We consider the equivalence between the two main categorical models for the type-theoretical operation of context comprehension, namely P. Dybjer's categories with families and B. Jacobs' comprehension categories, and generalise it to the non-discrete case. The classical equivalence can be summarised in the slogan: "terms as sections". By recognising "terms as coalgebras", we show how to use the structure-semantics adjunction to prove that a 2-category of comprehension categories is biequivalent to a 2-category of (non-discrete) categories with families. The biequivalence restricts to the classical one proved by Hofmann in the discrete case. It also provides a framework where to compare different morphisms of these structures that have appeared in the literature, varying on the degree of preservation of the relevant structure. We consider in particular morphisms defined by Claraimbault-Dybjer, Jacobs, Larrea, and Uemura.

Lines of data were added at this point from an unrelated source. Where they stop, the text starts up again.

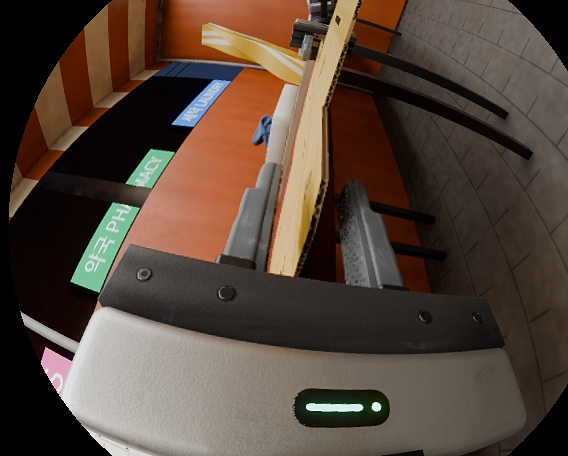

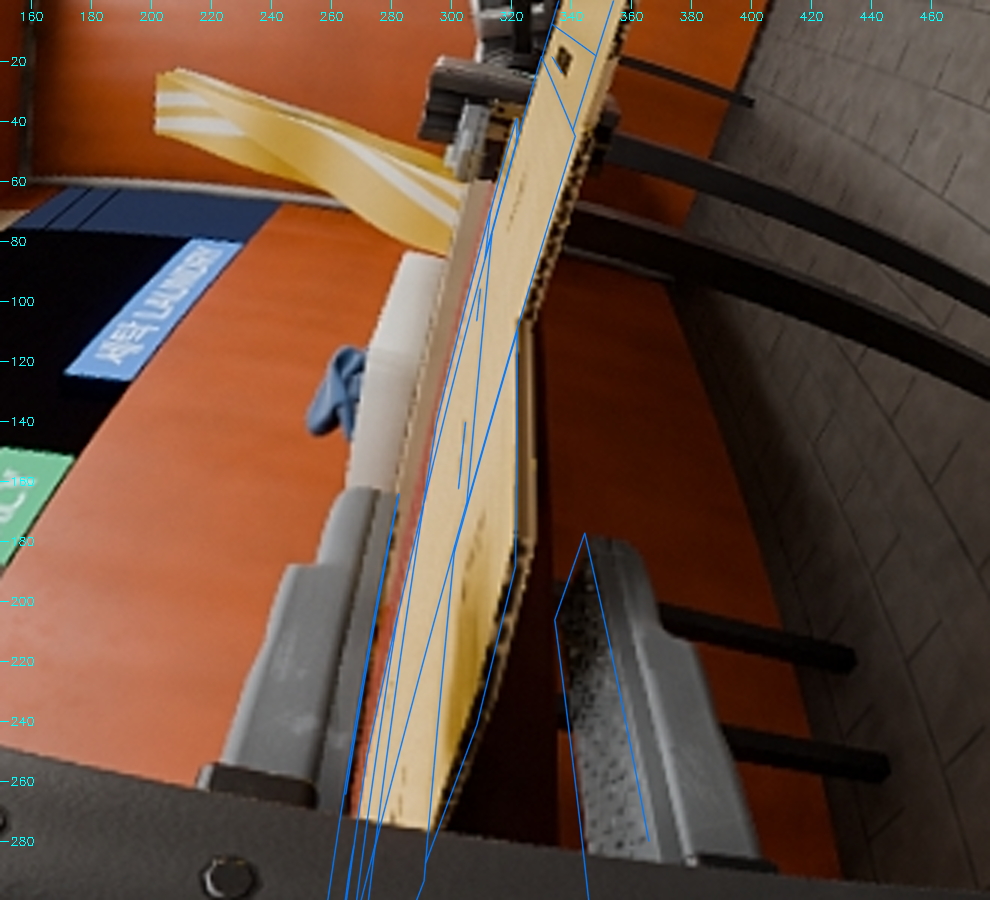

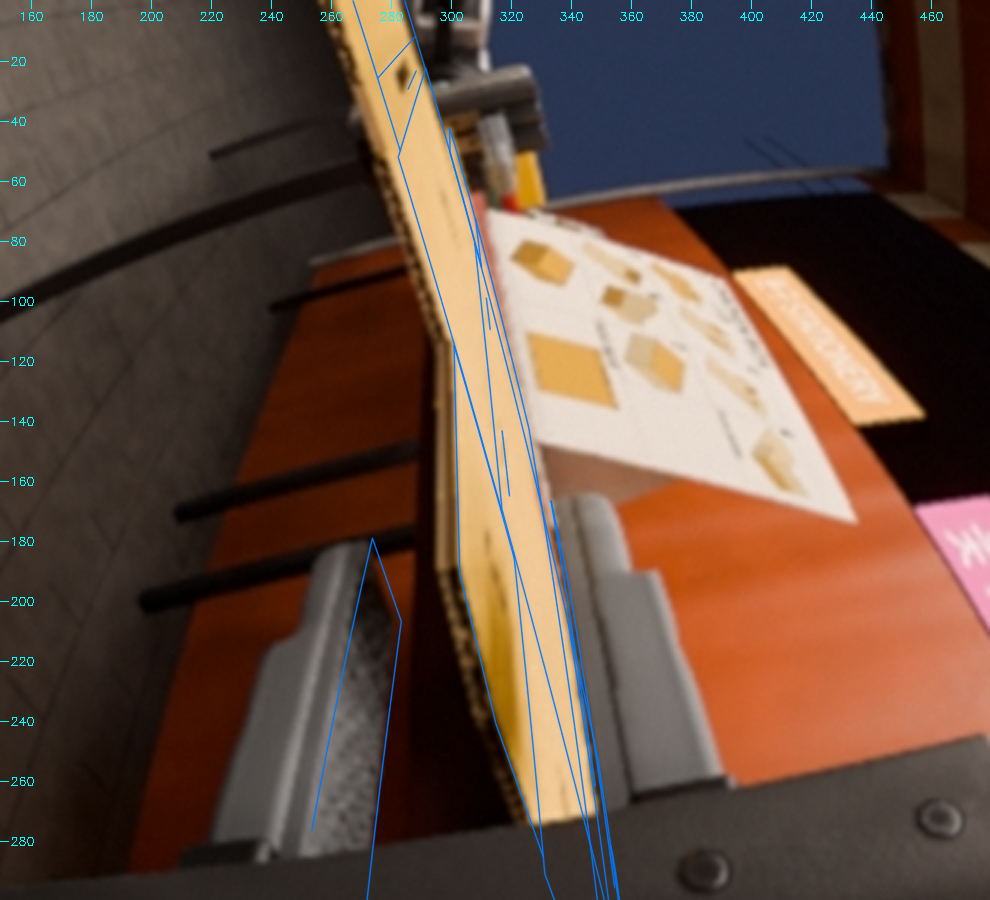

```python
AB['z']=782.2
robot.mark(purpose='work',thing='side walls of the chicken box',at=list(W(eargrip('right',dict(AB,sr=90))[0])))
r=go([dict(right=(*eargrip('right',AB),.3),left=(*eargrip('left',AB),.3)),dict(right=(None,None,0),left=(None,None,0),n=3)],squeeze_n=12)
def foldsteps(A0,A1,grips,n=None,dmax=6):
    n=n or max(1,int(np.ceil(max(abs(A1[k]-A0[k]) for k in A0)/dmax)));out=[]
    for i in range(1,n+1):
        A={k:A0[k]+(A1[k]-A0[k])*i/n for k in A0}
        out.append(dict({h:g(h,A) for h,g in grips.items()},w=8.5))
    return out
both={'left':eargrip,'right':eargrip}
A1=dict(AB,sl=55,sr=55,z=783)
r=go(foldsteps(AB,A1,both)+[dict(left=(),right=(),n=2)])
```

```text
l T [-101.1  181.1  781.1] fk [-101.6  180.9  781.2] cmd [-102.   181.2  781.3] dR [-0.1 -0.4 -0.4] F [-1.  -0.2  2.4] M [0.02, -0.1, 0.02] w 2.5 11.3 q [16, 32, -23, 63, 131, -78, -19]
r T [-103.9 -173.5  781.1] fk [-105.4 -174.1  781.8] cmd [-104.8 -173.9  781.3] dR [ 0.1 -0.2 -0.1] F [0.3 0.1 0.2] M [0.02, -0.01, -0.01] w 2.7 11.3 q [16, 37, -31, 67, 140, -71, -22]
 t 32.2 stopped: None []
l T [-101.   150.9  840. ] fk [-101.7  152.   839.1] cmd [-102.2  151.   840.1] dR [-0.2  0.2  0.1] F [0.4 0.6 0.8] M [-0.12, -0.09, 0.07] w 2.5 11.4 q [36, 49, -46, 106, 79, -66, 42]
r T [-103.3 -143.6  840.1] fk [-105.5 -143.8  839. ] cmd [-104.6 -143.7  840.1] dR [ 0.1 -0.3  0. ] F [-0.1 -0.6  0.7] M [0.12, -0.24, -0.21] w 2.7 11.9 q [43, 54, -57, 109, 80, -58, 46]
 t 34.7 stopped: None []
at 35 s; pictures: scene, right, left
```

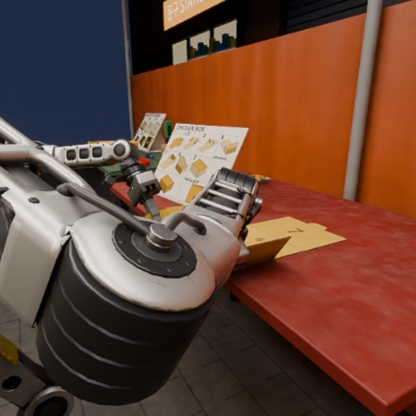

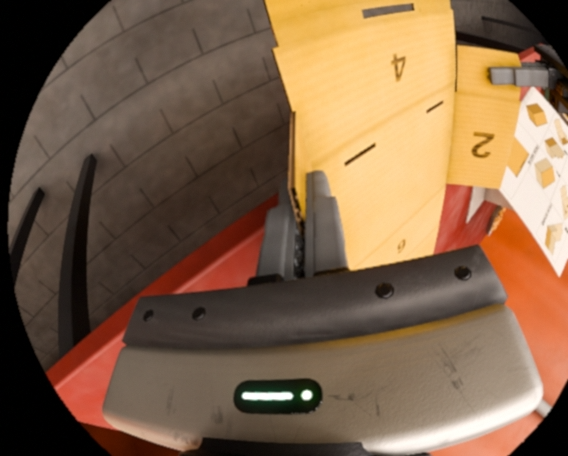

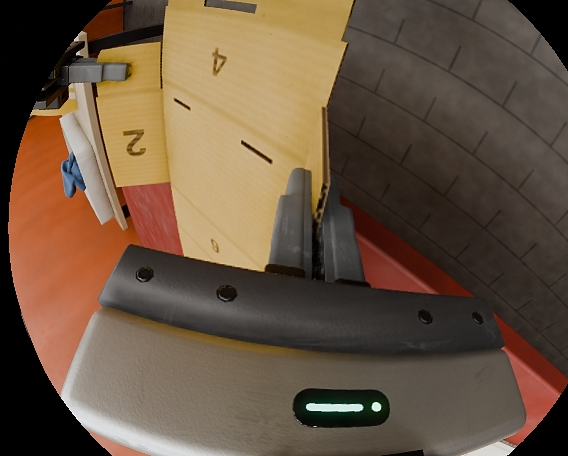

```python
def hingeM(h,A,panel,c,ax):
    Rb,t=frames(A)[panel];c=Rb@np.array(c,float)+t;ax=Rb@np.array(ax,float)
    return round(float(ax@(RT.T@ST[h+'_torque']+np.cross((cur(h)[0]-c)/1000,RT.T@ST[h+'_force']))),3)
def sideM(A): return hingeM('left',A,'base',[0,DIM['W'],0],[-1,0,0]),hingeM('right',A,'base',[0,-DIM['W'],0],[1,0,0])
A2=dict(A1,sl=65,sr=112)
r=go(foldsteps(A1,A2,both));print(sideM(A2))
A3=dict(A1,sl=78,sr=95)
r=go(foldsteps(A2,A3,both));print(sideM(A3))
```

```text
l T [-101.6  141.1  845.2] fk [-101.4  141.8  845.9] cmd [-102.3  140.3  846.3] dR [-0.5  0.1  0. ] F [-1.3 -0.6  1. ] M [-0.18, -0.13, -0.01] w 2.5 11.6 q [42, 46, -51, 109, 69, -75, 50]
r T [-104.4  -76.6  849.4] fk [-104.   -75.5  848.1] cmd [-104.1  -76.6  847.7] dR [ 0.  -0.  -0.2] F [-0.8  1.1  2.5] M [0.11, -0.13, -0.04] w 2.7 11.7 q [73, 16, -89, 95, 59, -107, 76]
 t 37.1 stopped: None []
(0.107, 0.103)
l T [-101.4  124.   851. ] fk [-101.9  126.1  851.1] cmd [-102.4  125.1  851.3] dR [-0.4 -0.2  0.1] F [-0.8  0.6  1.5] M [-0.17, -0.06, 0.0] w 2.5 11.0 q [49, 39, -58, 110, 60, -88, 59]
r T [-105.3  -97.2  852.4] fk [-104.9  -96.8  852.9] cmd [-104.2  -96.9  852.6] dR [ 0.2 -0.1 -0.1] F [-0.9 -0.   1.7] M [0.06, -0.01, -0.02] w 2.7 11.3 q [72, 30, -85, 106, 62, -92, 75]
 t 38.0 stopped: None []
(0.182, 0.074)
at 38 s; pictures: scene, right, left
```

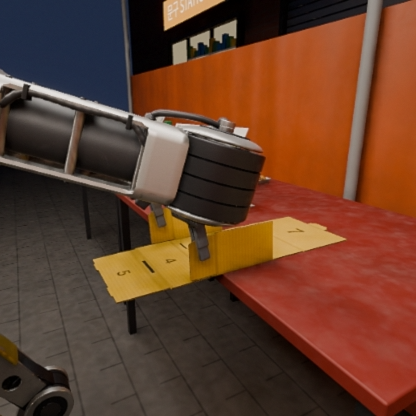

翻译：我们考虑了类型论中上下文理解操作的两个主要范畴模型的等价性，即P. Dybjer的带族范畴与B. Jacobs的理解范畴，并将其推广到非离散情形。经典等价性可概括为"项作为截面"这一理念。通过将"项作为余代数"进行识别，我们展示了如何利用结构-语义伴随性证明：理解范畴的2-范畴与（非离散）带族范畴的2-范畴是双等价的。该双等价限制到Hofmann在离散情形下证明的经典等价。这一框架还可用于比较文献中出现的、在相关结构保存程度上存在差异的这些结构的不同态射——我们特别考虑了Claraimbault-Dybjer、Jacobs、Larrea及Uemura定义的态射。